Public Trustee of Queensland v Fortress Credit Corporation (Aus) 11 [2010] HCA 29

This High Court case concerned the validity of a registered charge. Initially two loans were guaranteed by Octaviar, however, only one of the loans was secured by way of a fixed and floating charge. The secured loan was repaid, but the lender did not release the charge, claiming that it now secured the previously unsecured guarantee. This was on the basis that:

1. Octaviar had charged all of its present and future property as security for the repayment of the “Secured Money”;

2. “Secured Money” was defined as amounts owing under any “Transaction Document”;

3. “Transaction Document” was defined to include new documents deemed to be “Transaction Documents” by agreement between the parties;

4. A subsequent deed deemed the unsecured loan to be a transaction document.

The validity of the charge (in so far as it applied to the unsecured loan) was challenged on the basis of s268(2) of the Corporations Act which provides:

Where, after a registrable charge on property of a company has been created, there is a variation in the terms of the charge having the effect of:

(a) increasing the amount of the debt or increasing the liabilities (whether present or prospective) secured by the charge; or …

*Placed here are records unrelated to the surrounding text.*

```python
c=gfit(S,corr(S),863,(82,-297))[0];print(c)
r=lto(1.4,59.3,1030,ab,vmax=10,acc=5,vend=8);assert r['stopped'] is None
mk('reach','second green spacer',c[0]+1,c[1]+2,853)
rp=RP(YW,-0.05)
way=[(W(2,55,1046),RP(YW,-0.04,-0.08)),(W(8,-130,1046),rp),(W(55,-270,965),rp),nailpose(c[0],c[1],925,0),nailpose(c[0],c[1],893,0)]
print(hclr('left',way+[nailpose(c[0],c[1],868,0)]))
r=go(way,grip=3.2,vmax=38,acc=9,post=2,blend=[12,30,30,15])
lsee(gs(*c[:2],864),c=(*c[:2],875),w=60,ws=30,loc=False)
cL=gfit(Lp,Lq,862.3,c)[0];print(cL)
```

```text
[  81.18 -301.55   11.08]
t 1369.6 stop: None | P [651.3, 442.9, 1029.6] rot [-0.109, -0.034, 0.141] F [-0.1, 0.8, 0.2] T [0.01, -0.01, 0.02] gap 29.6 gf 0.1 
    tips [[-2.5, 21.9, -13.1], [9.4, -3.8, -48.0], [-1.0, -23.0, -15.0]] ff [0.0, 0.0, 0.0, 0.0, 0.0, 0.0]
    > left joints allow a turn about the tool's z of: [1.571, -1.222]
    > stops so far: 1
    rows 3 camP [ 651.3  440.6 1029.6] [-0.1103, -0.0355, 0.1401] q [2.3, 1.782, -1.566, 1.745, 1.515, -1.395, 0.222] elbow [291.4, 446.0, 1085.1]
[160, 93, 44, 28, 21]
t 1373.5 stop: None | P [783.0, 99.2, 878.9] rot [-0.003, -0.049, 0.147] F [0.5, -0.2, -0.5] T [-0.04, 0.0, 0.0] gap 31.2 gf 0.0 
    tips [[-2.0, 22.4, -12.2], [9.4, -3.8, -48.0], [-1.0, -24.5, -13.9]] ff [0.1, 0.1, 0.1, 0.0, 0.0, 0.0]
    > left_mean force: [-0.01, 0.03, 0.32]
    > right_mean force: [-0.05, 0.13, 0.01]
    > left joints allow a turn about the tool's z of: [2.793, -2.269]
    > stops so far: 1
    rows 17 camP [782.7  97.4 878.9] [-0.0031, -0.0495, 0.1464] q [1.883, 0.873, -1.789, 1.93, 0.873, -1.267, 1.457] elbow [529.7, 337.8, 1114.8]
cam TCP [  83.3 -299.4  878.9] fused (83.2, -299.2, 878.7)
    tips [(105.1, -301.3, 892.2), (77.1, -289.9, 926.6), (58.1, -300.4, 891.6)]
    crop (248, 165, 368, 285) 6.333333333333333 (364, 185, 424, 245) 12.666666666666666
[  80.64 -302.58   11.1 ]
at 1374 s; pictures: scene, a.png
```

the company must, within 45 days after the variation occurs, ensure that there is lodged a notice setting out particulars of the variation…

The Public Trustee argued, before the High Court, that the Deed had the effect of varying the terms of the Charge by adding a new liability to the class of liabilities already secured by the Charge, thereby altering the terms of the Charge by adding to the meaning of “Transaction Document”. It submitted the definition merely foreshadowed the securing by the Charge of future liabilities, and to that extent was merely an agreement to agree.

The High Court, in a unanimous decision, and to the relief of every lender who relies upon all monies clauses, disagreed:

No doubt, as a result of the January 2008 Deed, the YVE Guarantee was now, but had not before been, a Transaction Document. However that did not vary the meaning of “Transaction Document” in the Facility Agreement and consequently the meaning of “Secured Money” in the Charge. Section 268(2) makes clear that there must first be a variation in the terms of the charge before it is necessary to consider whether that variation has the prescribed effect. The YVE Guarantee, as subject matter denoted by the Transaction Document definition, now fell within the class of liabilities secured by the Charge. There was no variation made to the terms of the Charge, either in their text or in the rights and obligations to which those terms gave rise.

To focus upon the effect of the January 2008 Deed, as opposed to whether its execution varied the terms of the Charge, is to misconceive the operation of s 268(2). Section 268(2) does not apply to any increase in the debt or liabilities secured. If the parties have chosen that a term of the charge will be variable or ambulatory in its factual operation, as is, for example, common with “all moneys” clauses and the imposition of variable rates of interest, there is no variation in the terms each time its operation is, as a matter of fact, altered or modified.

Thus the High Court affirmed that the register does not purport to be a perfect and complete record of the nature and extent of all liabilities but rather it warns persons who may become creditors of the company of the existence and maximum liability of any encumbrances over its property.